11.6 Merge Sort¶
Merge sort is a sorting algorithm based on a divide-and-conquer strategy, consisting of the "divide" and "merge" phases shown in Figure 11-10.
- Divide phase: Recursively split the array at the midpoint, reducing the problem of sorting a long array to the problem of sorting shorter arrays.
- Merge phase: When a sub-array has length 1, stop dividing and start merging, continuously combining the shorter sorted sub-arrays on the left and right into a longer sorted array until the process is complete.
Figure 11-10 Divide and merge phases of merge sort
11.6.1 Algorithm Flow¶
As shown in Figure 11-11, the "divide phase" recursively splits the array from the midpoint into two sub-arrays from top to bottom.
- Calculate the array midpoint
mid, recursively divide the left sub-array (interval[left, mid]) and right sub-array (interval[mid + 1, right]). - Repeat step
1.recursively until a sub-array has length 1.
The "merge phase" merges the left and right sub-arrays into a sorted array from bottom to top. Note that merging starts from sub-arrays of length 1, so every sub-array involved in this phase is already sorted.
Figure 11-11 Merge sort steps
The recursive order of merge sort is consistent with the post-order traversal of a binary tree.
- Post-order traversal: First recursively traverse the left subtree, then recursively traverse the right subtree, and finally process the root node.
- Merge sort: First recursively process the left sub-array, then recursively process the right sub-array, and finally perform the merge.
The implementation of merge sort is shown in the code below.
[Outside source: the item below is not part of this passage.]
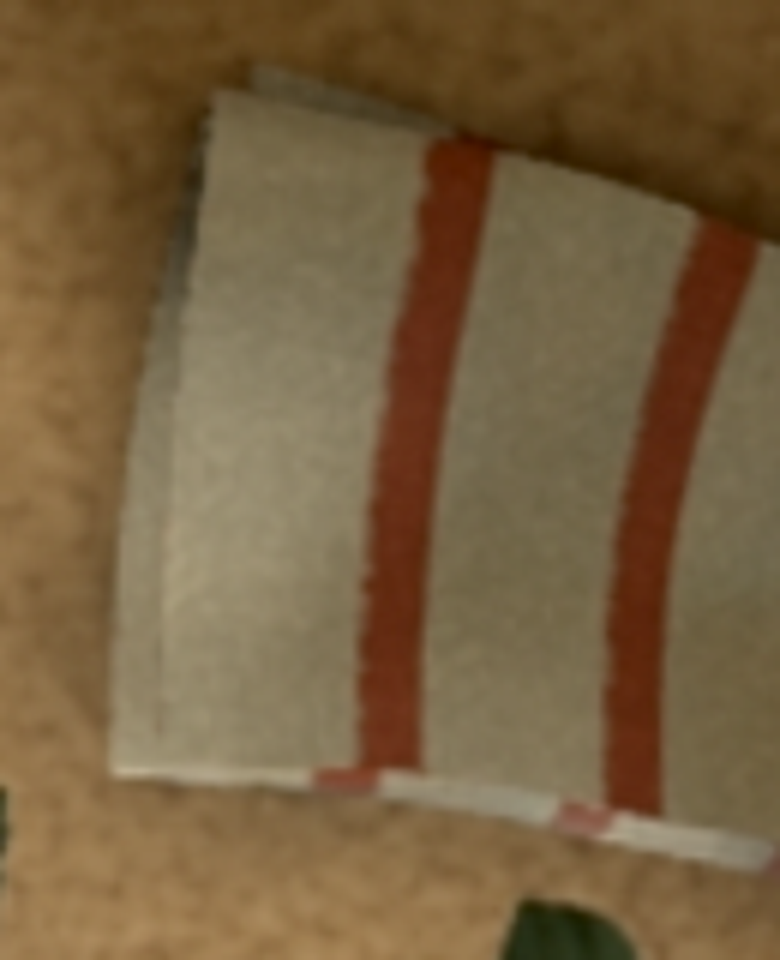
Note that the interval to be merged in nums is [left, right], while the corresponding interval in tmp is [0, right - left].
merge_sort.py
def merge(nums: list[int], left: int, mid: int, right: int):
"""Merge left subarray and right subarray"""
# Left subarray interval is [left, mid], right subarray interval is [mid+1, right]
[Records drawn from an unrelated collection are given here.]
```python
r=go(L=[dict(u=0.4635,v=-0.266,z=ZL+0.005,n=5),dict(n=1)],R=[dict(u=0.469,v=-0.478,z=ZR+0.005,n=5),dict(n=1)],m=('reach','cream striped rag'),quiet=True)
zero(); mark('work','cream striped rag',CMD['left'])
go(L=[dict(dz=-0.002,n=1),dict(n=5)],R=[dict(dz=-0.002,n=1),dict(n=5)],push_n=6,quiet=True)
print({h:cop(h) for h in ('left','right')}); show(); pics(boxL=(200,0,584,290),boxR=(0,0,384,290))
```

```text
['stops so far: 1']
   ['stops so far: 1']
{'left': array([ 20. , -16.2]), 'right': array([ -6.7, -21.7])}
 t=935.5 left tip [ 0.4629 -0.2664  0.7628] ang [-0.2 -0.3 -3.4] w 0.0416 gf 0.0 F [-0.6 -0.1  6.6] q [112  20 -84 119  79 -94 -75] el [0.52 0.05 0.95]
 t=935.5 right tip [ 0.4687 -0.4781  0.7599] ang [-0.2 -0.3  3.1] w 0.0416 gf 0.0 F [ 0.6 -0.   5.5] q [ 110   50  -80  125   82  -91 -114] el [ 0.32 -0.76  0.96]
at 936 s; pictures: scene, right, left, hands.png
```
# Create a temporary array tmp to store the merged results
tmp = [0] * (right - left + 1)
# Initialize the start indices of the left and right subarrays
i, j, k = left, mid + 1, 0
# While both subarrays still have elements, compare and copy the smaller element into the temporary array
while i <= mid and j <= right:
if nums[i] <= nums[j]:
tmp[k] = nums[i]
i += 1
else:
tmp[k] = nums[j]
j += 1
k += 1
# Copy the remaining elements of the left and right subarrays into the temporary array
while i <= mid:
tmp[k] = nums[i]
i += 1
k += 1
while j <= right:
tmp[k] = nums[j]
j += 1
k += 1
# Copy the elements from the temporary array tmp back to the original array nums at the corresponding interval
for k in range(0, len(tmp)):
nums[left + k] = tmp[k]
def merge_sort(nums: list[int], left: int, right: int):
"""Merge sort"""
# Termination condition
if left >= right:
return # Terminate recursion when subarray length is 1
# Divide and conquer stage
mid = (left + right) // 2 # Calculate midpoint
merge_sort(nums, left, mid) # Recursively process the left subarray
merge_sort(nums, mid + 1, right) # Recursively process the right subarray
# Merge stage
merge(nums, left, mid, right)
merge_sort.cpp
/* Merge left subarray and right subarray */
void merge(vector<int> &nums, int left, int mid, int right) {
// Left subarray interval is [left, mid], right subarray interval is [mid+1, right]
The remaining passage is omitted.